As financial systems continued to evolve from 2005 to 2018, the relationship between financial inclusion and economic growth in Africa revealed a U-shaped pattern. While increased access to finance represented progress, translating this access into tangible economic gains proved a significant hurdle. Successful change hinged upon human capital development, an essential ingredient for pushing forward the narratives of prosperity that many had long envisioned.
The 2010s brought a transformative innovation that would redefine financial transactions across the continent: mobile money. M-Pesa, launched in Kenya in 2007, emerged as a beacon of hope. This platform revolutionized daily financial transactions, empowering millions who previously lacked access to traditional banking systems. With simple mobile phones, users could save, send, and receive money, democratizing financial interactions in ways previously unimagined. This leapfrog innovation not only reshaped the financial landscape but also inspired a global conversation about technology's potential to uplift communities.
As the West African Economic and Monetary Union experienced a surge in growth from 2011 to 2017, the benefits once more proved unevenly distributed. Economic spurs driven by capital accumulation and financial deepening failed to reach every corner of the region, leaving many still on the margins. This uneven prosperity echoed the broader themes of the continent, where opportunities existed but were often overshadowed by inequities.
From 2014 to 2020, digital financial inclusion began correlating with economic growth in Sub-Saharan Africa. The role of technology became increasingly apparent, yet the quality of institutions and governance emerged as critical mediators within this evolving landscape. As economies began to adapt, grassroots initiatives surged forward. Local researchers sought to address linguistic gaps, creating natural language processing tools in languages like Kiswahili, Hausa, and Amharic.
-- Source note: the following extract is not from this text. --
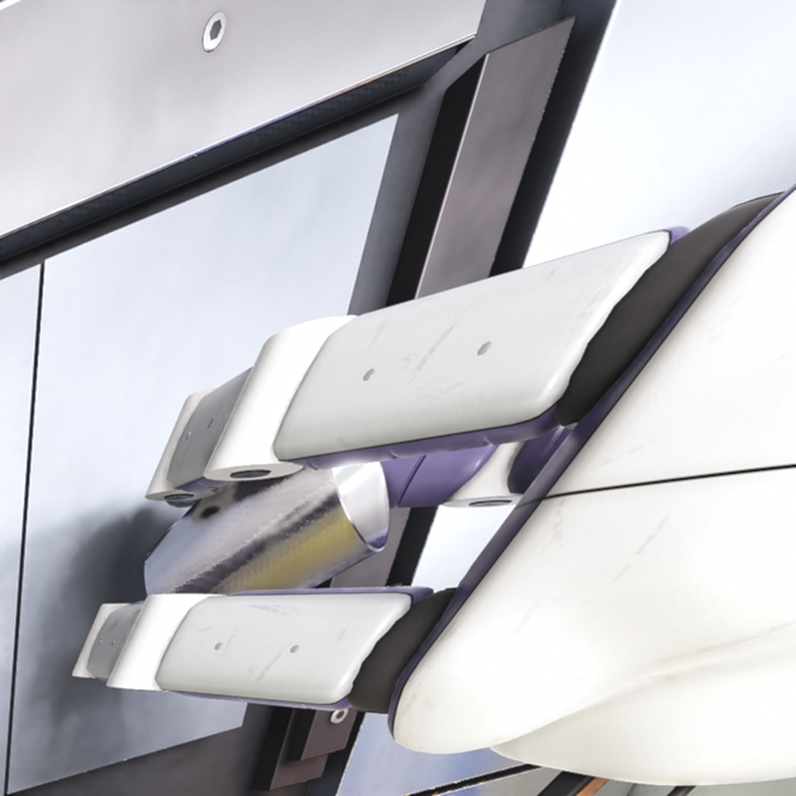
These endeavors aimed to empower farmers, patients, and students, but they often contended with the realities of limited resources and concerns about external data extractivism.
Yet as optimism buzzed alongside this transformation, a learning crisis loomed over the continent from 2016 to 2023. While school enrollment rates soared, the quality of education stagnated, leaving many young minds underprepared for the complex economic landscape ahead. The emerging concept of “learning-adjusted years of schooling” sought to shift focus from mere enrollment figures to a more holistic understanding of educational impact — a necessary evolution in thinking about human capital.
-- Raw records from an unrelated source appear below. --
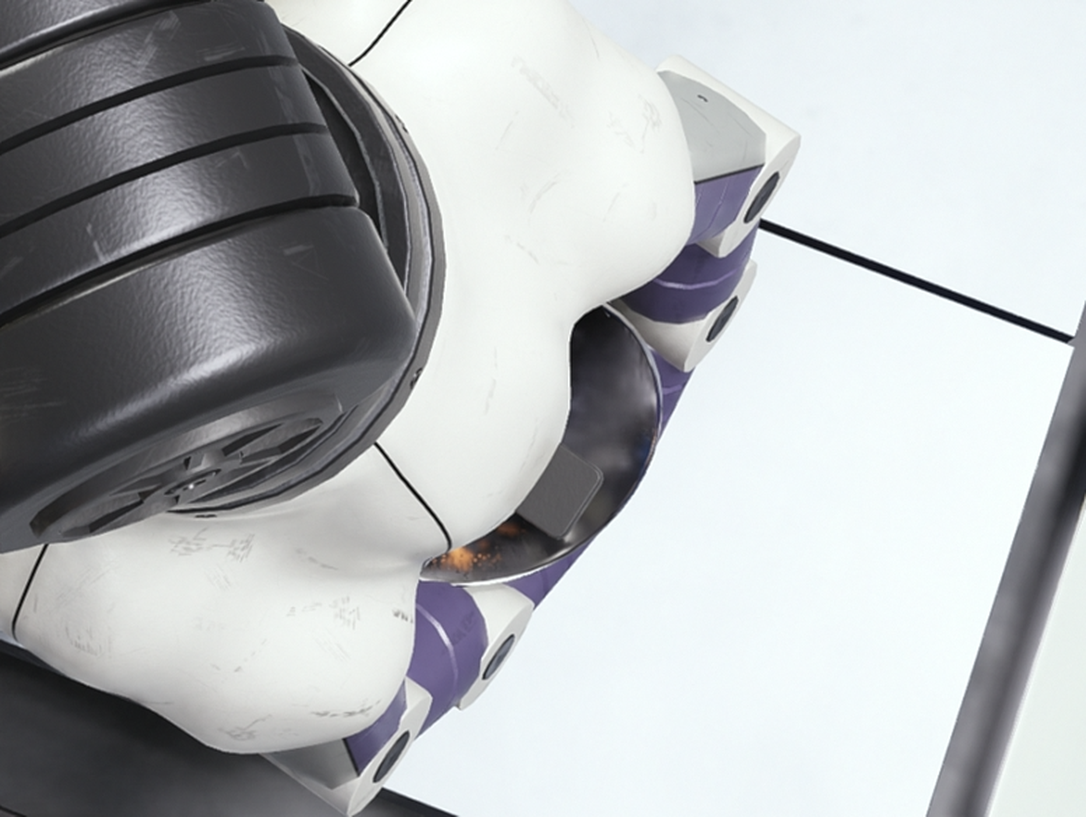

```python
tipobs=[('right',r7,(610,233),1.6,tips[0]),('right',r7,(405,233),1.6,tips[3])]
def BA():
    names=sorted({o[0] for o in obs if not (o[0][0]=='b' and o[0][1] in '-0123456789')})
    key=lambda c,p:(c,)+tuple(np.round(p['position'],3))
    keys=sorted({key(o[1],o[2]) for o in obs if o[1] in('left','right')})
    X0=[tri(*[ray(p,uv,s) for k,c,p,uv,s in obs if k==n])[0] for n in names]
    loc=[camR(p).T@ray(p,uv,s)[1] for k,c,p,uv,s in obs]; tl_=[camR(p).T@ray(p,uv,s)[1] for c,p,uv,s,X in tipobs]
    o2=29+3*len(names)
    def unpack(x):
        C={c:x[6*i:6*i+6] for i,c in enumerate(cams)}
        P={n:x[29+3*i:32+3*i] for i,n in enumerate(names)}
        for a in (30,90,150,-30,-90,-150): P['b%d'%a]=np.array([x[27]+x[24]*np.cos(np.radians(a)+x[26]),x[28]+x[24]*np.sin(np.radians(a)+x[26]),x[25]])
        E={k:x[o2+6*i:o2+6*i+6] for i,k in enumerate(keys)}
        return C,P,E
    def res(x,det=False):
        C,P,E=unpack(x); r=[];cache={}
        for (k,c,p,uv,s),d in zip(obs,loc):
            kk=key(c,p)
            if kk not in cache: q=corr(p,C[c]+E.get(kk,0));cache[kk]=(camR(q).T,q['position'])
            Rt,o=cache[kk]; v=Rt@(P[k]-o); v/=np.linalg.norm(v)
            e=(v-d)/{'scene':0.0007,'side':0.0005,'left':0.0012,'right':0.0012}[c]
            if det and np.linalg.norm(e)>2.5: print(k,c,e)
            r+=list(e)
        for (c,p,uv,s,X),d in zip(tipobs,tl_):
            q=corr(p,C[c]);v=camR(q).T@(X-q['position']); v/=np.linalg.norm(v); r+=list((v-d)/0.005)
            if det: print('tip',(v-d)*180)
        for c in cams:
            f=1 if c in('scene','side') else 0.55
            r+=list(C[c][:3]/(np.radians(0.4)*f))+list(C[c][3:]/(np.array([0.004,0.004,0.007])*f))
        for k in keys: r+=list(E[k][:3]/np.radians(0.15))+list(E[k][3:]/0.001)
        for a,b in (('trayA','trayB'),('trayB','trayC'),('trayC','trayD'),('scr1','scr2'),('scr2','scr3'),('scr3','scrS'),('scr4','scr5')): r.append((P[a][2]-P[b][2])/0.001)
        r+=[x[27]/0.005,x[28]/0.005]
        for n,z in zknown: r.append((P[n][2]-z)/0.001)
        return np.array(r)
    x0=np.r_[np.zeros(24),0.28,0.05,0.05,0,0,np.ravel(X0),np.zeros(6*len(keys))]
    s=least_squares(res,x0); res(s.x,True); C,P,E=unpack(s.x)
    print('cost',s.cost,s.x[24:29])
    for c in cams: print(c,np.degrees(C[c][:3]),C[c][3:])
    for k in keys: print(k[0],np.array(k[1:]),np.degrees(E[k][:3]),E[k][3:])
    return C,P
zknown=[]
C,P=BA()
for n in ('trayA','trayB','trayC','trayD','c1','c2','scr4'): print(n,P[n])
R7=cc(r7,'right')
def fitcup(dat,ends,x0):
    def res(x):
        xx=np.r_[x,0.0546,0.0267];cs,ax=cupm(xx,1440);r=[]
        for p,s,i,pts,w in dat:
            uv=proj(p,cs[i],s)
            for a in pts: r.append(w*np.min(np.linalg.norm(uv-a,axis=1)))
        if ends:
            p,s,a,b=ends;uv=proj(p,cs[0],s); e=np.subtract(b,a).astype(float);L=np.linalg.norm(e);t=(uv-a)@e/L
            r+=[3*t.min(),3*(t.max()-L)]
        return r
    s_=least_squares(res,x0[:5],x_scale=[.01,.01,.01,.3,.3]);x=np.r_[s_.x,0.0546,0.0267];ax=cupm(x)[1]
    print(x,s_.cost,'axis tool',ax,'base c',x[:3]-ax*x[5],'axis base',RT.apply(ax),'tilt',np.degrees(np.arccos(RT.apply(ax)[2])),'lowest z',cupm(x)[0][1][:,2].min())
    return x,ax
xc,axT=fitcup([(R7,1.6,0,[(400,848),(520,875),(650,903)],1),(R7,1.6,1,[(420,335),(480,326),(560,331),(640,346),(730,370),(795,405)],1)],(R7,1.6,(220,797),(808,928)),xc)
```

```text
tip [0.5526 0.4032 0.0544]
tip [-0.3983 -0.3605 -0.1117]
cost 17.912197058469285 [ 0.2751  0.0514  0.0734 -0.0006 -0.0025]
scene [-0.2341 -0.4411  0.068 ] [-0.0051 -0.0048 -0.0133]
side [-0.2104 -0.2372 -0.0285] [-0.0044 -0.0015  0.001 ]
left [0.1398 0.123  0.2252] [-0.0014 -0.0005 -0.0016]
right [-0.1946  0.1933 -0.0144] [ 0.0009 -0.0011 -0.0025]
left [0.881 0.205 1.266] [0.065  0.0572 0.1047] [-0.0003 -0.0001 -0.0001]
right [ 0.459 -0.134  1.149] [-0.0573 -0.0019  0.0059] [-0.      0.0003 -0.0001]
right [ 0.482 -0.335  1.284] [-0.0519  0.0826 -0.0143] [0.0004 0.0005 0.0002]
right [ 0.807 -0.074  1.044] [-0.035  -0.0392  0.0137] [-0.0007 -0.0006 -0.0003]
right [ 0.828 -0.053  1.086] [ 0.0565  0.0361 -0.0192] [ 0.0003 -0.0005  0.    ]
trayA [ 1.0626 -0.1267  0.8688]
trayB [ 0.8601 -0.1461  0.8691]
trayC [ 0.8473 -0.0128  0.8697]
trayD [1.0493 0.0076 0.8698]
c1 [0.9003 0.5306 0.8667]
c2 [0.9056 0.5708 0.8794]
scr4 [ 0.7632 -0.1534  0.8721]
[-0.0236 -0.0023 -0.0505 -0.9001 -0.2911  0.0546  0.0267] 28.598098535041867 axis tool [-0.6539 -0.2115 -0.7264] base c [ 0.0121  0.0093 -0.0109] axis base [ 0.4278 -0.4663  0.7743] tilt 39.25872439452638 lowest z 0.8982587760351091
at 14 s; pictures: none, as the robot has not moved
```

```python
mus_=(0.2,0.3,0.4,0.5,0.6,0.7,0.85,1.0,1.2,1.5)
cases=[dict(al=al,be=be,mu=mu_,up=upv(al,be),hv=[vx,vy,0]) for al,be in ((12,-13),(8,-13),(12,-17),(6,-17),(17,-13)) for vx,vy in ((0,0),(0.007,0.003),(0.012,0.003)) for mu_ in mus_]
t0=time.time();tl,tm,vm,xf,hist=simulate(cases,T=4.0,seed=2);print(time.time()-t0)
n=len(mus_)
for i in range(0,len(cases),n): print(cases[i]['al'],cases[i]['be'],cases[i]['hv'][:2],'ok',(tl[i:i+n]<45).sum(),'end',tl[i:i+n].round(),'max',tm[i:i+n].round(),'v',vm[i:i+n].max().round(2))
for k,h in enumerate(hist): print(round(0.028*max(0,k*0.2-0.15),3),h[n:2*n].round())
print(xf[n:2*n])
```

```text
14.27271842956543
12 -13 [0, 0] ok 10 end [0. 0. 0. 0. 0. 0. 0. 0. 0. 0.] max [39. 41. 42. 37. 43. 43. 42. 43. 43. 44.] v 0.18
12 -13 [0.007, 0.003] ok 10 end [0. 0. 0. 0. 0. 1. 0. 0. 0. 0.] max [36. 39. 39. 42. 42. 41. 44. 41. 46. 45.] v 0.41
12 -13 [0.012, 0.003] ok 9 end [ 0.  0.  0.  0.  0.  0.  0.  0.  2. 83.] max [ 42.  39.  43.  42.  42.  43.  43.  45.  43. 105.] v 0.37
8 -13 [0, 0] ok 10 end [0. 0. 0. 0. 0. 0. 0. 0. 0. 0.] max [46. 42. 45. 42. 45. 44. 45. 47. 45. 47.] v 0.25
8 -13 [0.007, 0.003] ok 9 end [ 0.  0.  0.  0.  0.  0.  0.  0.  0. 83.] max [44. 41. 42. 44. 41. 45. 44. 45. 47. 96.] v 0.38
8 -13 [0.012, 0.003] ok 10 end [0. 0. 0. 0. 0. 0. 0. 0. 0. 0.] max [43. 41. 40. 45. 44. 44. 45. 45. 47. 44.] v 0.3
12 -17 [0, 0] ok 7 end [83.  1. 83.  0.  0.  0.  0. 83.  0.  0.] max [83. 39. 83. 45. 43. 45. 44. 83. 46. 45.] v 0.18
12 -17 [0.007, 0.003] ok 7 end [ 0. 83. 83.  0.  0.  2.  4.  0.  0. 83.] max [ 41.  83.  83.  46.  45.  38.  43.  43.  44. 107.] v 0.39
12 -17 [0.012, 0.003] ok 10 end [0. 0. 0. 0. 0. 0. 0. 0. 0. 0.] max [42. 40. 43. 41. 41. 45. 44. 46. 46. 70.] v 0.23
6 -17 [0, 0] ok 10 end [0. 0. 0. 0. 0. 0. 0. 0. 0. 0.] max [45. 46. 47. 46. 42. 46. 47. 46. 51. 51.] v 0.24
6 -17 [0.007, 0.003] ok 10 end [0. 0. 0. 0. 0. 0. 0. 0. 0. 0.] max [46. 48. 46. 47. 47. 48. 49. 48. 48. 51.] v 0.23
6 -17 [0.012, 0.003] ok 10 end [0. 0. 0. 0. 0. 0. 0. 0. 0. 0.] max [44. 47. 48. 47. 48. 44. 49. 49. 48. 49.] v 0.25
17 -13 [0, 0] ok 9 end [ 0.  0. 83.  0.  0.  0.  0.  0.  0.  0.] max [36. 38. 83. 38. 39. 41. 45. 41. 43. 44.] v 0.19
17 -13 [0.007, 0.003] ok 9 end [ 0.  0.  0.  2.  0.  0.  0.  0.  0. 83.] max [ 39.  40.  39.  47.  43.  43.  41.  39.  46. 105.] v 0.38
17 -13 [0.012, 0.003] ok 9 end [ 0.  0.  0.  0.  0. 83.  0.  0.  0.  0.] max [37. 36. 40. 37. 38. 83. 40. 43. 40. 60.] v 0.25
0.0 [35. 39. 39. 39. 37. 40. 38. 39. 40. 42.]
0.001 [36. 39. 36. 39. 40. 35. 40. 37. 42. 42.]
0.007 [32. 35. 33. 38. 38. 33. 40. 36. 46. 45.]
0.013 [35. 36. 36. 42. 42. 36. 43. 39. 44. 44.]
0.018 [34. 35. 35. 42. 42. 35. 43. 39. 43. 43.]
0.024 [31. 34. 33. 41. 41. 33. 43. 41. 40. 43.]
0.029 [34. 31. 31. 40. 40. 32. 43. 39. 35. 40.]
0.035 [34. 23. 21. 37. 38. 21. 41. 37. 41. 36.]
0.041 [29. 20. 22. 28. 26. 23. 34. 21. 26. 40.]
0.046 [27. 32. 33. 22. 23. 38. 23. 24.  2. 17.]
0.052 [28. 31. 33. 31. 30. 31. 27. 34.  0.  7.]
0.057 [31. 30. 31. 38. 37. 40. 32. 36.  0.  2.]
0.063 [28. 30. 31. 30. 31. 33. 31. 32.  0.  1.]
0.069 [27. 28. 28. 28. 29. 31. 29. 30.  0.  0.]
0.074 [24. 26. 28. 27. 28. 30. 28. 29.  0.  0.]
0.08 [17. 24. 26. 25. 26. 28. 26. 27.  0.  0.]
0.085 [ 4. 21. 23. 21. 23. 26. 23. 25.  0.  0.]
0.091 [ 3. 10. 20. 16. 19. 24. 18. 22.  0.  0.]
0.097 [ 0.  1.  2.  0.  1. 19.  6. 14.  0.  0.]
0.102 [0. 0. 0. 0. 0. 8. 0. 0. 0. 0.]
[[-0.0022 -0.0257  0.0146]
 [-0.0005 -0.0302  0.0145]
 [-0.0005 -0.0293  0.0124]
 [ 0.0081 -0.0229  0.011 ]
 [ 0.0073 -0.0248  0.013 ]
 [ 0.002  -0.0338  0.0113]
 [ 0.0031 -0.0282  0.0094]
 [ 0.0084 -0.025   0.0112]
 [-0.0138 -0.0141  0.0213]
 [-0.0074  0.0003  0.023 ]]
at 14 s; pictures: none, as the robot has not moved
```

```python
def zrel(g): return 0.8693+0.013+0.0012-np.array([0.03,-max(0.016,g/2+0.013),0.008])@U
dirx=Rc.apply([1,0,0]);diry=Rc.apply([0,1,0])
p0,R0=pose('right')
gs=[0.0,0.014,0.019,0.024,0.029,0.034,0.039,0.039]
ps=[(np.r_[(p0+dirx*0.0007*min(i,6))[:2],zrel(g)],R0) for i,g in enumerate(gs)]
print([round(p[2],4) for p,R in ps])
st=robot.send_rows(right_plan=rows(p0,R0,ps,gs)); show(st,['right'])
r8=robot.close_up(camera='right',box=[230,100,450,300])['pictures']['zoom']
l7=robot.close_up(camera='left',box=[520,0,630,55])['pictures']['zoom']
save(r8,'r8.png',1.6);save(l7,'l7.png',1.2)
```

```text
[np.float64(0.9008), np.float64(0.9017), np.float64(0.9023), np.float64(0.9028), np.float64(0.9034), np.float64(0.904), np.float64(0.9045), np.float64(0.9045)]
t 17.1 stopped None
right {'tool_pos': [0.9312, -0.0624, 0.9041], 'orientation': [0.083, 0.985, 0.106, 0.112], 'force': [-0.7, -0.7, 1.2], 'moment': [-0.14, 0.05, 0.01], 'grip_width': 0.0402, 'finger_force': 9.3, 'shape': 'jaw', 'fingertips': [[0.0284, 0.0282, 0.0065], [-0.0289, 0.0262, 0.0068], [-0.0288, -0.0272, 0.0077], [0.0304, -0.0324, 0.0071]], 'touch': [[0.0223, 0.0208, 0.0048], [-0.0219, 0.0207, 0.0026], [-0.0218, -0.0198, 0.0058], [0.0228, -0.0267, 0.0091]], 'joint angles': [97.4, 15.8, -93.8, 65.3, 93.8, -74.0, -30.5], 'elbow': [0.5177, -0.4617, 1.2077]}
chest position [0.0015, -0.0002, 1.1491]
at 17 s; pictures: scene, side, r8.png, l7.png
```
By 2018, Africa's share of global foreign direct investment and trade remained dismally low, below 5%. The continent found itself grappling with acute infrastructure deficits and skills shortages that hindered integration into the global digital economy. These barriers often stood as silent witnesses to Africa's potential, stifled despite the visions locked within the aspirations of its people.
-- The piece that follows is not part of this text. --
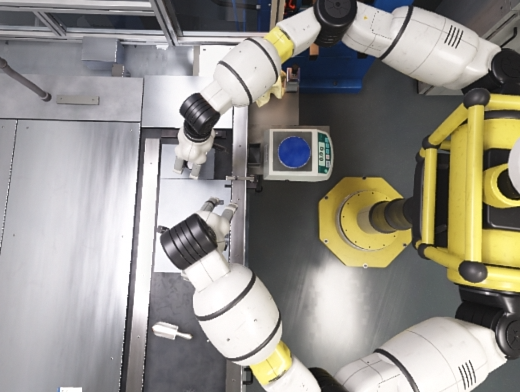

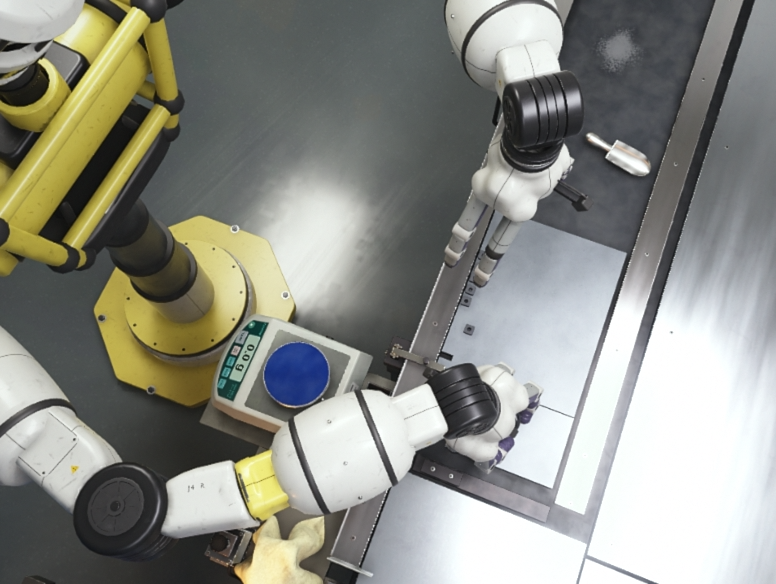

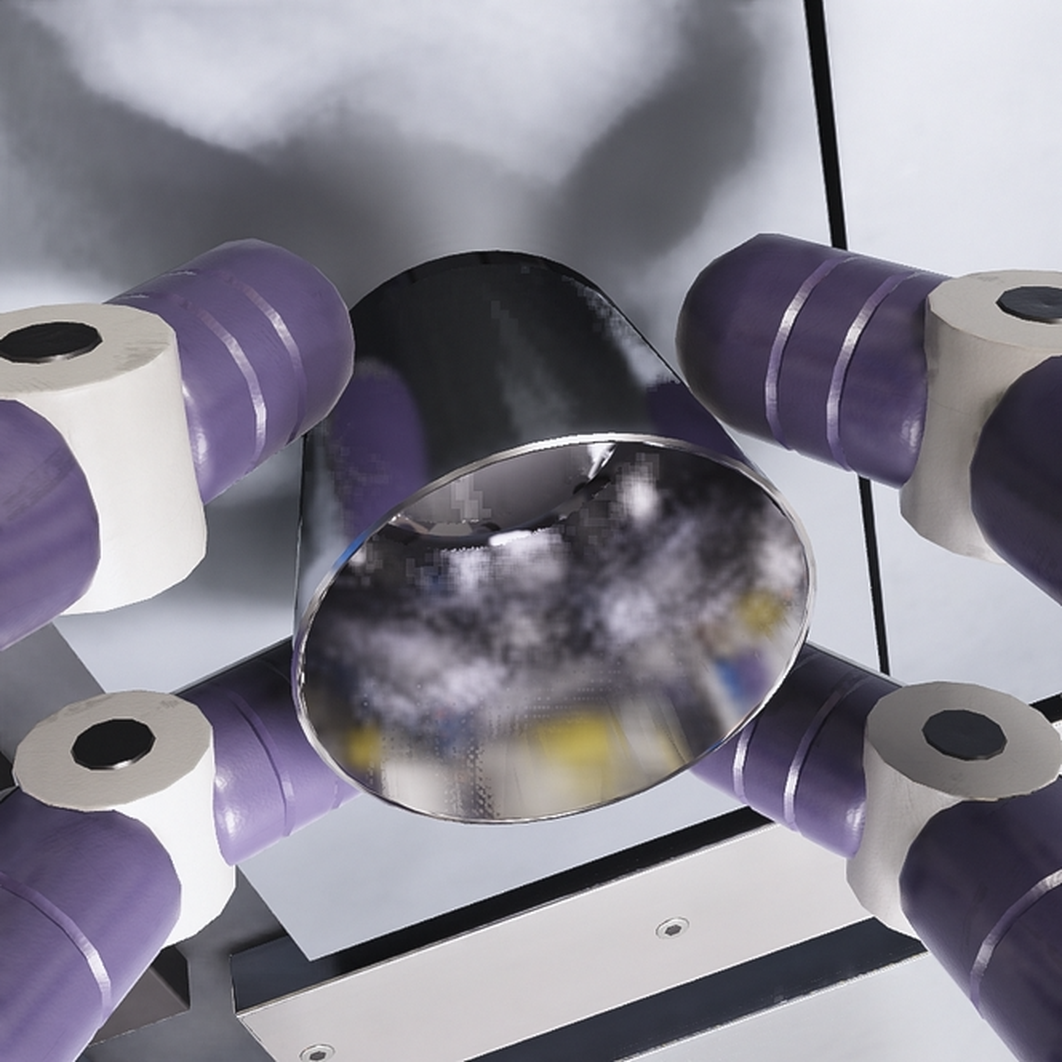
However, as startups like Lelapa AI and Masakhane emerged between 2019 and 2023, the narrative began to shift. These initiatives not only developed AI tools in African languages but also pushed back against notions of “AI colonialism.” Emphasizing community ownership, they sought to carve out spaces where technology served local end-users rather than imposing external agendas.
In 2020, Africa's population surged beyond 1.3 billion, with over 56% under the age of 24 — a demographic reality that carried both challenges and opportunities. This youth bulge presented a potential for innovation, yet whether it could be harnessed depended on timely investments in education and job creation. As concerns mounted about bridging the digital divide, voice-based AI assistants began to offer real solutions for smallholder farmers, providing vital information on weather forecasts, pest alerts, and market prices.
Moving into the next few years, studies confirmed that public infrastructure, especially in energy and information and communication technologies, directly influenced GDP per capita growth. Yet, the pace of transportation infrastructure development lagged behind, revealing the nuances of progress within an interconnected landscape.
From 2022 to 2024, the voices of African AI ethicists rang out in a clarion call, warning against biases creeping into global datasets. Their advocacy for locally curated corpora and inclusive model training sought not only to avoid stereotypes but also to affirm the unique narratives held within the continent's diverse communities.
By 2023, the dream of the African Continental Free Trade Area began to take shape — a bold vision intended to boost intra-African trade and digital integration. Yet, challenges persisted. Overlapping regional memberships and high trade costs continued to stymie progress, complicating the pathway toward greater economic collaboration.
As we moved toward 2025, compute constraints ushered in innovative methods among African AI labs. Embracing low-resource techniques like model pruning and federated learning, these organizations began to train models on limited hardware, pushing the boundaries of what was possible even with significant limitations.
Yet, amid the promise of high mobile penetration, the reality of fixed broadband access told another story. As of 2024, only 22% of Africans had internet access at home, creating bottlenecks in the diffusion of more advanced AI applications. This digital divide served as a stark reminder of the work still needed to actualize the continent’s potential.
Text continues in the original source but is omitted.